Внезапно томное волнение охватило меня, свойственное не мне, а Эжену Дудекё. Я сунул паспорт в карман, извлек оттуда карточку Жизель и начал разглядывать ее. Боже, как я ее любил! «Думай обо мне…» Ведь я только этим и занят, что думаю о тебе, Жизель! Жизель — далекое прибежище моего счастья! Я схватил ручку, почтовую бумагу и принялся писать. По-французски, понятно:

«Жизель, возлюбленная моя! Мне нет нужды вспоминать о Люксембургском саде! Я пребываю в нем постоянно вместе с тобой, каждую секунду моих, столь тягостных здесь, дней и ночей».
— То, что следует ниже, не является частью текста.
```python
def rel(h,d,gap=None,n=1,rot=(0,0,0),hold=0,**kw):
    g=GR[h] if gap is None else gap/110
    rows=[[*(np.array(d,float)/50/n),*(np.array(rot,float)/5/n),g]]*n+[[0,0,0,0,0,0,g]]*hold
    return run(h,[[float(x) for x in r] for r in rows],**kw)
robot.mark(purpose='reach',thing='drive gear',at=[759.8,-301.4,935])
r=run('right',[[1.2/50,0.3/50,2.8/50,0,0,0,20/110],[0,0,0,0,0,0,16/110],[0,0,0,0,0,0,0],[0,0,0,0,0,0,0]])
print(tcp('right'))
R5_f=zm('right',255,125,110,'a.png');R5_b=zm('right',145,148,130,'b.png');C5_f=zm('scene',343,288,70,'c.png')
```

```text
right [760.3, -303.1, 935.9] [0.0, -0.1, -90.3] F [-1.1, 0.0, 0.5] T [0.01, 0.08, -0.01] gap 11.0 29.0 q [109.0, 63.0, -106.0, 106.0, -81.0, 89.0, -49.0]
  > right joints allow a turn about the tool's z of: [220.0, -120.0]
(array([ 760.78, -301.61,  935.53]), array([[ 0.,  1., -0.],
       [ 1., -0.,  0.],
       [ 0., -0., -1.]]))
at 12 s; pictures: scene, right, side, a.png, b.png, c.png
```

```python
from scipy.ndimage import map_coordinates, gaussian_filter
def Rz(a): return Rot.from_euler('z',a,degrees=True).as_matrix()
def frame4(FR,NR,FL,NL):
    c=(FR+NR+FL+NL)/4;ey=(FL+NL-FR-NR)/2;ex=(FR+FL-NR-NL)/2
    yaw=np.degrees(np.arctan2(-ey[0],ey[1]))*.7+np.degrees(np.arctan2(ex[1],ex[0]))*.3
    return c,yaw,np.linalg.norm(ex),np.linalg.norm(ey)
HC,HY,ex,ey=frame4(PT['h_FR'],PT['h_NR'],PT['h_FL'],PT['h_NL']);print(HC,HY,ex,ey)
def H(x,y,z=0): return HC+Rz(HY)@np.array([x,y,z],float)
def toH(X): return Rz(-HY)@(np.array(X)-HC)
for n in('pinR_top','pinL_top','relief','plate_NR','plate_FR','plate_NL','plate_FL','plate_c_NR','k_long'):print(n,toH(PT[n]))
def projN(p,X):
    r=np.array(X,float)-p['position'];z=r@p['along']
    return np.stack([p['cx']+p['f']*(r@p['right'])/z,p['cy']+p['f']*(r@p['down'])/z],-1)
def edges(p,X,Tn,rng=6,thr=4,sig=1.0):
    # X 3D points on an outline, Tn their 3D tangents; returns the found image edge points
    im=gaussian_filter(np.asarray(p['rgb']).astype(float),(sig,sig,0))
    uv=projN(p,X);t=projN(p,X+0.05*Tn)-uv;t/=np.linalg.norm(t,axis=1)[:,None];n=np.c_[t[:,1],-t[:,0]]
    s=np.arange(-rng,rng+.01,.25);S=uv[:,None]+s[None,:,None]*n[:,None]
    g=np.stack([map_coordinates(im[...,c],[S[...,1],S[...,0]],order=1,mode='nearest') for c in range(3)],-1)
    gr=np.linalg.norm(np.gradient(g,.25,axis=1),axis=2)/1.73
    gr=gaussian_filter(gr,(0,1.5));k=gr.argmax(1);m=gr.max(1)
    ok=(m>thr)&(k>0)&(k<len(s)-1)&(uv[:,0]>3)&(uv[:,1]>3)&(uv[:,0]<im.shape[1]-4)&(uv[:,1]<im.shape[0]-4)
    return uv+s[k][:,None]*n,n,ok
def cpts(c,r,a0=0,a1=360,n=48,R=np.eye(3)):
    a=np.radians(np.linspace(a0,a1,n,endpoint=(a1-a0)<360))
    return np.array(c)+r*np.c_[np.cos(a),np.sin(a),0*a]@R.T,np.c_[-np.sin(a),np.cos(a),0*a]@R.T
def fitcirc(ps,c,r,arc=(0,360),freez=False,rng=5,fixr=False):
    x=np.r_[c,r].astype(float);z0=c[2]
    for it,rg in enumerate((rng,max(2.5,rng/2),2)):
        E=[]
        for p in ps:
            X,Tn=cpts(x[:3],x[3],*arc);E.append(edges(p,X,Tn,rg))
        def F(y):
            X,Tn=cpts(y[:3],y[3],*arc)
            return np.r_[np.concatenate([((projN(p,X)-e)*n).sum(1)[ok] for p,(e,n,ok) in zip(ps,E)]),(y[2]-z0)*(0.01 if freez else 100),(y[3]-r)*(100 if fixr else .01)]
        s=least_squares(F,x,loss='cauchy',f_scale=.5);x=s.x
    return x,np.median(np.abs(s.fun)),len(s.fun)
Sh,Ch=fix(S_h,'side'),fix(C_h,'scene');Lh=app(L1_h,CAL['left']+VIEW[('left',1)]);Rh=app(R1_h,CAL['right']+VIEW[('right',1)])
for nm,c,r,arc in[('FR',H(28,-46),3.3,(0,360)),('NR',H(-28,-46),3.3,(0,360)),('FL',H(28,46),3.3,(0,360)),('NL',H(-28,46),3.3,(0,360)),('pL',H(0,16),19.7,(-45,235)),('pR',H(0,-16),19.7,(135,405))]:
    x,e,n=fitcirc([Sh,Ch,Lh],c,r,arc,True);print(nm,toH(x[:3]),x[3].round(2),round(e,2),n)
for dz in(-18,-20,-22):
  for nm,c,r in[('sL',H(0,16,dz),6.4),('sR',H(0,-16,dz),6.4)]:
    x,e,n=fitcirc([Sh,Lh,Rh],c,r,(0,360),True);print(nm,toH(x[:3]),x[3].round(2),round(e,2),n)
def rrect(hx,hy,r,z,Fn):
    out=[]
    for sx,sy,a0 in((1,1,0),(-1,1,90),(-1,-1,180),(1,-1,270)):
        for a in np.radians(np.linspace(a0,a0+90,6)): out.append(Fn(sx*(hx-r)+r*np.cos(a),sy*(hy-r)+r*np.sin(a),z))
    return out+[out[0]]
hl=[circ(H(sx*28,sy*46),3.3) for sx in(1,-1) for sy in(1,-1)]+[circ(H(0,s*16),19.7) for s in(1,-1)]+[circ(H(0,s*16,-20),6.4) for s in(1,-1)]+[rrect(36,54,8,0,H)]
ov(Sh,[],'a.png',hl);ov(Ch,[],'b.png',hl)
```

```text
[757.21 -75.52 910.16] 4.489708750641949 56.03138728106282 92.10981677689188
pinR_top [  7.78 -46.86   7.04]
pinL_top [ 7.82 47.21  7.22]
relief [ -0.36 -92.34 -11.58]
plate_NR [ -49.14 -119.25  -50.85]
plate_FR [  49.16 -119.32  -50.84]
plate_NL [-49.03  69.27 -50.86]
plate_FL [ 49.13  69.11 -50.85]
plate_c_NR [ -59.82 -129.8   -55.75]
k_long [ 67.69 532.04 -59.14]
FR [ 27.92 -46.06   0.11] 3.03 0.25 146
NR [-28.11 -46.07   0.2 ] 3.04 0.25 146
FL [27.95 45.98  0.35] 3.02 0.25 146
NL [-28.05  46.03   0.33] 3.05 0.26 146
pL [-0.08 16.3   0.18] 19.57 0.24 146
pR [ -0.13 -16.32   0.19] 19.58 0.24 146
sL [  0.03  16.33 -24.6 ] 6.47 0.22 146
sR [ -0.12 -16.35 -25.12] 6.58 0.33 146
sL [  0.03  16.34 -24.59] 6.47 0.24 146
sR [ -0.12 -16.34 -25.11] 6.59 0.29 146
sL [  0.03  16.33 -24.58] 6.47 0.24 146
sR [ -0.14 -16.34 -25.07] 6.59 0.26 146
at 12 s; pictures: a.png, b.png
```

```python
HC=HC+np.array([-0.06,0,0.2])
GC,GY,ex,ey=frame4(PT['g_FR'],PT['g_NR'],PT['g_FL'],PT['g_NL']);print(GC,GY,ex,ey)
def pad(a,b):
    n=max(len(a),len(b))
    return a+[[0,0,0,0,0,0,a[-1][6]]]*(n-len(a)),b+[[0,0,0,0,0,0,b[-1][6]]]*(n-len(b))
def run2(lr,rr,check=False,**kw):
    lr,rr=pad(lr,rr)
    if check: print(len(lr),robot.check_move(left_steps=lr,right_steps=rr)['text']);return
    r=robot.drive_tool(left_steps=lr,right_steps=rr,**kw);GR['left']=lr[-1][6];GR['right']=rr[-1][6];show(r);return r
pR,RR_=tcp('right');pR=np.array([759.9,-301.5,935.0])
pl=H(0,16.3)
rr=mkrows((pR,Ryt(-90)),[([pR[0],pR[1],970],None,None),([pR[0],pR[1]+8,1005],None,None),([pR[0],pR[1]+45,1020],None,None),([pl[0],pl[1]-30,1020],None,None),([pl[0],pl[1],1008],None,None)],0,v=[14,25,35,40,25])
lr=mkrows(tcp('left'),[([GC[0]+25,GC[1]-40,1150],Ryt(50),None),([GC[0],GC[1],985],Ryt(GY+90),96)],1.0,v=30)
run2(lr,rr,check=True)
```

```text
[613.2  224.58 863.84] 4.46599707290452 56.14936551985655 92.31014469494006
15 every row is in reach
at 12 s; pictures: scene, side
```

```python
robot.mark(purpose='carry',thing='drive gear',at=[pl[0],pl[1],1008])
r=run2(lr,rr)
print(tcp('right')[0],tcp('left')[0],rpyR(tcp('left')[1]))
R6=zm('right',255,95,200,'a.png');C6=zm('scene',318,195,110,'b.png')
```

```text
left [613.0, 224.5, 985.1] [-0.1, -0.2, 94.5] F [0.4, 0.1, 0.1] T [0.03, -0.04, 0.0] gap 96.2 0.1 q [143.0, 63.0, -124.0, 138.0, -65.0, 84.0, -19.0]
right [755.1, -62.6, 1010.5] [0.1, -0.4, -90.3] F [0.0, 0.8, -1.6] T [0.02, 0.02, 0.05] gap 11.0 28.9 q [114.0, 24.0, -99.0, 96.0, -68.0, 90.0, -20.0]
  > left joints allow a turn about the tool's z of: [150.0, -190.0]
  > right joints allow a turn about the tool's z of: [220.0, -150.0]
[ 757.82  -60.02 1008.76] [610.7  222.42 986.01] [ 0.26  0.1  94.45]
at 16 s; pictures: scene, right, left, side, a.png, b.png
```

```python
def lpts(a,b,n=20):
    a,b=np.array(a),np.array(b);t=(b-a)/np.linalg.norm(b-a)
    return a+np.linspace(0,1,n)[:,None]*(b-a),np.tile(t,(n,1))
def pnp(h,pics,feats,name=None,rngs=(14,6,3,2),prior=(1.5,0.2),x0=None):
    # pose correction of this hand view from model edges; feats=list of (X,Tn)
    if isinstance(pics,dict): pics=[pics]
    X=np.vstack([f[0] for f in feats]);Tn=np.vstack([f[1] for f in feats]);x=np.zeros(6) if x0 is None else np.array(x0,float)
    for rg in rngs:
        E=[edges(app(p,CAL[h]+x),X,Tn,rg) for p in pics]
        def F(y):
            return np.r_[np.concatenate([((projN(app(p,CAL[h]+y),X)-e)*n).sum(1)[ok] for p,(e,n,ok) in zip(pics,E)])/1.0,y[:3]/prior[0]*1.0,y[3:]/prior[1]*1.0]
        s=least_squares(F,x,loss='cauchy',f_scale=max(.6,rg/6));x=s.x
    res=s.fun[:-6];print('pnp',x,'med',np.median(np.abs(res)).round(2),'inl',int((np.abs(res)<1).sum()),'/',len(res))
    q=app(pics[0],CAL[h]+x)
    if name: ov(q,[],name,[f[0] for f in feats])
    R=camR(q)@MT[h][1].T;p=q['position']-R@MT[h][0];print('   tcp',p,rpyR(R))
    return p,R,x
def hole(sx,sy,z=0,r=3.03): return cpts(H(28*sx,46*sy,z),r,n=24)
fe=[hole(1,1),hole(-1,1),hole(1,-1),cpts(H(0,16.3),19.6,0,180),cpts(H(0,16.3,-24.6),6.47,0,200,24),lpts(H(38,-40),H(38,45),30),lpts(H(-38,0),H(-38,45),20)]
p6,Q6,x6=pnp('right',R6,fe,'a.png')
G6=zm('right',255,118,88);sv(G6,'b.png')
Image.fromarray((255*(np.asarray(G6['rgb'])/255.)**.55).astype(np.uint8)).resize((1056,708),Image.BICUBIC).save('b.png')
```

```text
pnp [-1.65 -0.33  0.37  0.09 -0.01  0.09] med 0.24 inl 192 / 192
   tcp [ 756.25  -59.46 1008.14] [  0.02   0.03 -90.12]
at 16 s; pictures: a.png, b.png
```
Письмо получилось длинным, полным экзальтации. Подписался я «Твой навеки Эжен», вложил письмо в конверт, адресовал его: «Мадемуазель Жизель де Монфор, Париж, авеню Моцарта, 45. Франция». Приклеил марку с изображением Рыдз-Смиглы, пробитую штемпелем «Generalgouvernement». Спустившись вниз, я бросил письмо в почтовый ящик.

История с паспортом, Жизель и Люксембургским садом была бегством от действительности на один вечер. Я не столь уж сентиментален, чтобы тешить себя некой иллюзией и ради пустой забавы или по внутреннему побуждению прикидываться кем-то или чем-то, чего нет в действительности и что не сулит никакой выгоды. Но фотографию Жизель я носил с собой, иногда доставал ее и рассматривал. Грусть и нежность охватывали меня при виде этого трогательного личика. Я предавался воспоминаниям об удивительных переживаниях, которых не испытывал. Во мне несомненно сохранились какие-то остатки сентиментальности, порожденной лучшей, а может, и худшей стороной моего естества. Ладанки и образочки носят не только благочестивые люди, но и циничные прохвосты, а портреты пламенных спасителей человечества висят и у благородных идеологов, и у богобоязненных карьеристов.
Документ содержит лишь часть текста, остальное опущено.